Milan Finally Gets Its First Starbucks: What To Expect?

Milan Finally Gets Its First Starbucks: What To Expect?

Italians living in Milan who crave a good cup of frappuccino will no longer have to travel abroad to get a fresh taste of Starbucks, as the massive chain will finally launch its first (!) Italian branch in Malta this September. Excited customers in a historic post-office will be delighted to know the first ever Italian Starbucks will be situated there.

STARBUCKS IN MILANStarbucks is set to make history in Italy when its first Italian branch is finally set to open this September. This also marks the chain’s foray into the actual home of the espresso as the coffee chain finally unveiled its plans to open the branch this year. For expecting customers, the branch will be located in the post-office building in Milan that is overlooking the Piazza Cordusio. This makes it extremely close to the Duomo, and will serve as one of Starbucks’ more high-end iterations of its popular coffee chain establishment.

Howard Schultz, Starbucks executive chairman, told onlookers and guests in Milan that his “vision” for an Italian Starbucks had come as far back in 1983, when he visited the country.
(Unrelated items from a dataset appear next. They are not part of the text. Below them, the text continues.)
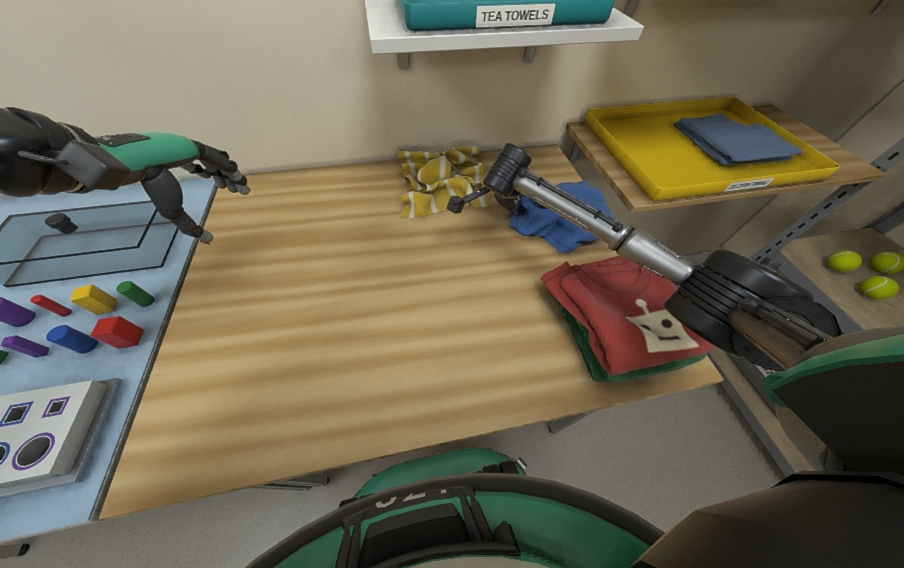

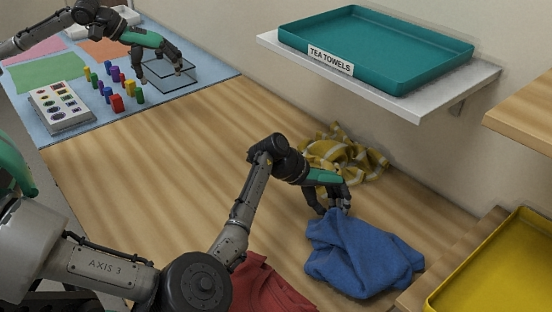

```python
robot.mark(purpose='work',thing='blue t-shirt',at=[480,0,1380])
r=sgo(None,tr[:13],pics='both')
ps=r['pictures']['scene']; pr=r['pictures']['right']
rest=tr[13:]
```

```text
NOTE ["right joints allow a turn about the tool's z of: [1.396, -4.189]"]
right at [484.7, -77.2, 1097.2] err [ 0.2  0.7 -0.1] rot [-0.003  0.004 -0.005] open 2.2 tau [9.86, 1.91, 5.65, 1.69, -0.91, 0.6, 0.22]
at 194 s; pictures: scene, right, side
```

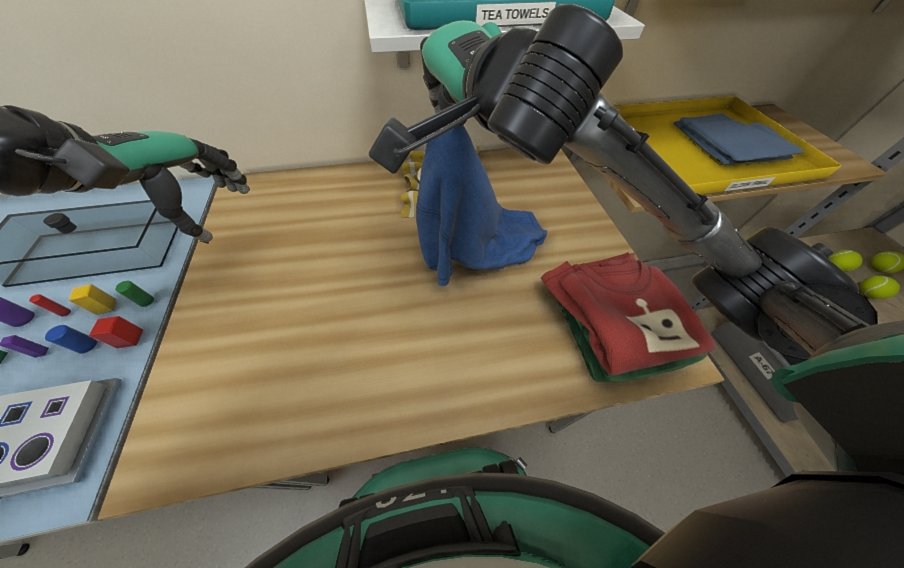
Starbucks also had plans to open an Italian branch as early as 2017, although the project had to be pushed back and cancelled entirely when execs thought it might be a better idea to push for a 2018 opening instead.

When he spoke of his trip to Milan, he recalled being a young man loving his first taste of Italian coffee. Now, an adult, he said Starbucks’ entry into Italy is not them teaching Italians how to brew coffee, but to show what they have learned.

However, this is not without its challenges. The coffee shop giant will be arriving in an Italy where most of its citizens are coffee lovers, and as such should be expected to have waves of Italians expecting good espresso from the acclaimed coffee branch. In fact, Fipe, a group of Italian catering industry members, said Italian bars serve 6-billion expressos annually, creating a revenue turnover of as much as €6.6-billion, or £5.8-billion. Schultz might not be one to back out, however, given he is also the same man responsible for building the reputable coffee shop giant from just 11 stores back in 1987 to the giant that it is known today.

Starbucks now has a whopping 29,000 stores all over the world, and serves approximately 100-million customers weekly. In recent Starbucks news, Nestle had also announced its paying Starbucks of as much as $7.15-billion (in cash, no less) in order to acquire the rights to be able to market various Starbucks products globally and outside its coffee shops.